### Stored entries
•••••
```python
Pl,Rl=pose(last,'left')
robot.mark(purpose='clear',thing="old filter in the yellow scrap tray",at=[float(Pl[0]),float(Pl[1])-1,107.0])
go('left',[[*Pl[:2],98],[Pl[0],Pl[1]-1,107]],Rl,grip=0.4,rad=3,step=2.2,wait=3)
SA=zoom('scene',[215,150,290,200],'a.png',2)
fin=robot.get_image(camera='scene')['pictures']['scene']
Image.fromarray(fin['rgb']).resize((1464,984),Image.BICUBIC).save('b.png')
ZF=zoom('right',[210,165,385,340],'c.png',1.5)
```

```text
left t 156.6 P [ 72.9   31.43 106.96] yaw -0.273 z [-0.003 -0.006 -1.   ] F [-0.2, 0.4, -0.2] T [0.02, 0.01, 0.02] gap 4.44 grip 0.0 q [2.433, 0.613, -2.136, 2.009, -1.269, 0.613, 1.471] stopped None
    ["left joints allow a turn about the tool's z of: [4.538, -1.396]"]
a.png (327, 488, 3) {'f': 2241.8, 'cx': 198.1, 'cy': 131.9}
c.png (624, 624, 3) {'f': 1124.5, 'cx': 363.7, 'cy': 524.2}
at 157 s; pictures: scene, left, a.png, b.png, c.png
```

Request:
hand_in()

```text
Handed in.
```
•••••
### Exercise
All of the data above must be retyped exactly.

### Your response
```python
Pl,Rl=pose(last,'left')
robot.mark(purpose='clear',thing="old filter in the yellow scrap tray",at=[float(Pl[0]),float(Pl[1])-1,107.0])
go('left',[[*Pl[:2],98],[Pl[0],Pl[1]-1,107]],Rl,grip=0.4,rad=3,step=2.2,wait=3)
SA=zoom('scene',[215,150,290,200],'a.png',2)
fin=robot.get_image(camera='scene')['pictures']['scene']
Image.fromarray(fin['rgb']).resize((1464,984),Image.BICUBIC).save('b.png')
ZF=zoom('right',[210,165,385,340],'c.png',1.5)
```

```text
left t 156.6 P [ 72.9   31.43 106.96] yaw -0.273 z [-0.003 -0.006 -1.   ] F [-0.2, 0.4, -0.2] T [0.02, 0.01, 0.02] gap 4.44 grip 0.0 q [2.433, 0.613, -2.136, 2.009, -1.269, 0.613, 1.471] stopped None
    ["left joints allow a turn about the tool's z of: [4.538, -1.396]"]
a.png (327, 488, 3) {'f': 2241.8, 'cx': 198.1, 'cy': 131.9}
c.png (624, 624, 3) {'f': 1124.5, 'cx': 363.7, 'cy': 524.2}
at 157 s; pictures: scene, left, a.png, b.png, c.png
```

Request:
hand_in()

```text
Handed in.
```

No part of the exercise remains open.